Urra insistió en que la vida está hecha de elecciones permanentes: qué estudiar, con quién relacionarse, qué trabajo escoger, cómo vestir, si caminar o tomar el metro, qué ocio cultivar o qué pareja elegir. Cada gesto, recordó, supone una toma de postura sobre el propio modo de estar en el mundo.
¿Qué hacemos con la vida que nos ha tocado? Esa es, para el psicólogo, la verdadera cuestión. Porque, más allá de lo heredado, cada persona puede decidir cómo mirar su realidad, cómo elaborar las circunstancias y qué marco interior construir para afrontarlas.
En ese sentido, reivindicó una idea profundamente orteguiana: el yo y las circunstancias forman una unidad inseparable. Cambiar de entorno, de país, de paisaje o de forma de vida altera también la manera de pensar y de sentirse. La vida, sugirió, no es algo que simplemente sucede, sino algo que se interpreta y se construye.
Junto a la herencia y la voluntad, Urra introdujo un tercer elemento decisivo: el azar. Un paso de cebra, un coche que no frena, una enfermedad, un parto complicado o un accidente pueden modificar de forma radical la biografía de una persona. Hay, por tanto, una parte de la vida que no depende de uno mismo.
Lejos de presentar esa idea como una forma de resignación, el psicólogo la utilizó para reforzar un mensaje de responsabilidad. Si el azar existe, dijo, no por ello deja de ser esencial preguntarse qué queremos hacer con el tiempo que nos queda por vivir. La vida, afirmó, es siempre lo que queda por delante, no solo lo ya vivido.
Frente a la nostalgia o la tentación de culpabilizar al pasado, Urra propuso orientar la mirada al presente y al futuro. Las piedras del camino, recordó, son inevitables. La cuestión no es si aparecerán, sino qué hacemos cuando nos encontramos con ellas: detenernos, sortearlas o seguir avanzando.
Ese mensaje conecta con una visión de la existencia en la que la queja no puede ocupar el lugar de la acción. No todo depende de los padres, de la pareja, de los hijos, de los compañeros o de los vecinos.
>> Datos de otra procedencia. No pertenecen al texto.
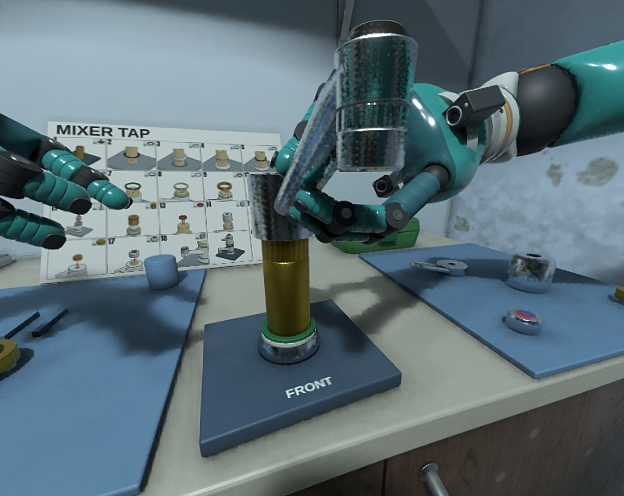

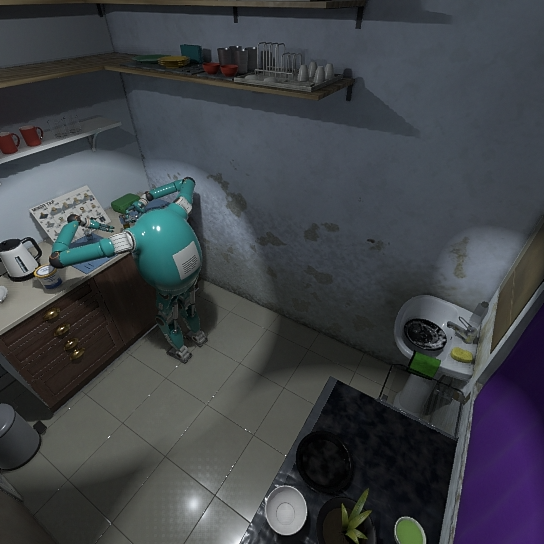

También hay una parte de la vida que corresponde a cada uno, a sus decisiones y a su manera de asumir lo que le toca.
Con su tono cercano y reflexivo, Javier Urra cerró la intervención recordando que se dirigía a personas a las que quizá no conocerá jamás, pero que resultan esenciales para entender el sentido de ese pódcast. Desde Siena, dejó una invitación clara: pensar la vida como un espacio compartido entre lo que heredamos, lo que nos ocurre y lo que elegimos hacer con ello.
¿Qué queremos hacer con la vida? Esa fue, en el fondo, la pregunta que dejó suspendida en el aire. Y también la respuesta implícita: vivirla con conciencia, con responsabilidad y sin olvidar que, al final, cada persona es también autora de su propio relato.